Showing posts with label 2008. Show all posts
Showing posts with label 2008. Show all posts

Sunday, 15 February 2015

Now

I remember you
against the pink of my bed
your eyes followed me
like the opposite 
of a sniper

no one had ever looked 
at me like that before

you were as pure as paper
but I was cynical
even then, with you eating me up 
with your eyes
I knew:

that the chemical of
lust and love
can change and become
a questioning of

‘why did you put you hand on his leg?’
or
‘your friend is coming between us.’



________________________

Friday, 7 October 2011

James

You are my ton of bricks, I can’t see anything but you.
I want to fold up inside you, safe beneath your skin.
Alone I’m on stand-by
Only you can resurrect me.





________________________

Tuesday, 19 April 2011

Exit


The worst part about
ignoring you
is that
you haven't even noticed.

I am that insignificant.

I must have fallen through
a crack in your brain
the day after
everything got fucked.

The second worst part
is I don't even like you
any more

and I used to.
I really did.

Next month I'll be gone.




_________________________

Saturday, 26 March 2011

The Present

In the pink box
lies a hairslide in the
shape of a bug.

It is a glorious green.
It lives in the pink box.

You are mad at me,
because I've never worn it.
But if I wore it
the magic would wear off.






_____________

Wednesday, 9 February 2011

Peppy

The day they elected
A new leader for the free world
was the day you died.
I never did get to read the news that day.

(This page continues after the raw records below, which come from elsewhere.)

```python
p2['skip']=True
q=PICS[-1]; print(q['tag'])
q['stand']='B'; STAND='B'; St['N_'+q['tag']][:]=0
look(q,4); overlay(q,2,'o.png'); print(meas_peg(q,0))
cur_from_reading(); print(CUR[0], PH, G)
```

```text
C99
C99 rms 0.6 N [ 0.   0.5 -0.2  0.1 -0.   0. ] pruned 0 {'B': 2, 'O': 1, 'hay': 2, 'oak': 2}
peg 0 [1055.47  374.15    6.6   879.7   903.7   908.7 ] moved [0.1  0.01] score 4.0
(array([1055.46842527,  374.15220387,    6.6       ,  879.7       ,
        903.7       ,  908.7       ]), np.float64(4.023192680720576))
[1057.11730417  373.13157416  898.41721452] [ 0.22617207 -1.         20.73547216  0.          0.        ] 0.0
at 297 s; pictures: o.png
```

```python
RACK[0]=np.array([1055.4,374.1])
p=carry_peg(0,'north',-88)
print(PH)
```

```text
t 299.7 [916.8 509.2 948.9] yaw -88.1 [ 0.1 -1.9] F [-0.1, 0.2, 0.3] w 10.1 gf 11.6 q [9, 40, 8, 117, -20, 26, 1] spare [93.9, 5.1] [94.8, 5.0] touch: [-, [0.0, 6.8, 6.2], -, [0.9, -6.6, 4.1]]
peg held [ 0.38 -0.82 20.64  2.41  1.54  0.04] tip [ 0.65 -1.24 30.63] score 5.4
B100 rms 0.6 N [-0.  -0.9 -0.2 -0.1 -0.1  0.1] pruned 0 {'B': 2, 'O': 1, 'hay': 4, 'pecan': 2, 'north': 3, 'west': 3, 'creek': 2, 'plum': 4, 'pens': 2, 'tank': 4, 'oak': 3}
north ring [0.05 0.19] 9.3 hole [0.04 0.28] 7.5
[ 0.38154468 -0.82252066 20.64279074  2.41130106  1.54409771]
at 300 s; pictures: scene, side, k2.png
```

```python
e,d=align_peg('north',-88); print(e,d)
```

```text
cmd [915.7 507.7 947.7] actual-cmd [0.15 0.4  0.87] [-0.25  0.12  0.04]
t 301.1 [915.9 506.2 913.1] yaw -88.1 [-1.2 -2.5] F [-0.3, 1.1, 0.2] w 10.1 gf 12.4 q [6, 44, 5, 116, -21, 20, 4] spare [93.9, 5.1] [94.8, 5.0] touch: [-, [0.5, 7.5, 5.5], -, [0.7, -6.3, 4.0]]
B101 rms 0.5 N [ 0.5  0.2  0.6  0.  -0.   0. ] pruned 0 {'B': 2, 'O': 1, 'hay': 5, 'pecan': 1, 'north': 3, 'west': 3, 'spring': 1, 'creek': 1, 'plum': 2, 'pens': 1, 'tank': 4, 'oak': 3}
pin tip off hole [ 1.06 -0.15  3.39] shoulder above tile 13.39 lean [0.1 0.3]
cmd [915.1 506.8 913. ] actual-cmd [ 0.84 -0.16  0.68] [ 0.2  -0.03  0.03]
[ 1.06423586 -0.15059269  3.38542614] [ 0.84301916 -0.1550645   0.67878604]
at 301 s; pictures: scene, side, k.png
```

I hadn’t spoken to him in a month
Then there he was,
Lighting up my phone at 7am.
No good can come
of calls that come that early.

He told me you couldn’t walk.
I said, ‘do you want me to come?’
Even though I was scared.
I was scared to see you.
That I wouldn’t be strong enough.

And he cried in reply.
He hadn’t cried on the day
I packed my things and left.
So I went to him.

When I got to his house
Obama’s speech played on my old TV
And you were lying on the bed,
purring

But I knew as well as he did
cats who can’t walk don’t live
I’ve never seen a cat in a wheelchair
Have you?

You hung on three days in the end
Fought the parasite in your head
But it won

On the last day,
You lay on your side
Like a goldfish flopped out from a bowl
You lay

They’d shaved patches from you
You were defeated, but loved
You had power still
In belonging to us

I was so happy we were with you
when you went.

You were the last link between he and I
The reason we still talked
Afterwards,
he went back alone to his flat
I went back alone to mine.



_______________________

Friday, 21 January 2011

Love


Counting
the dead
animals
that line
the motorway
edge
I miss you.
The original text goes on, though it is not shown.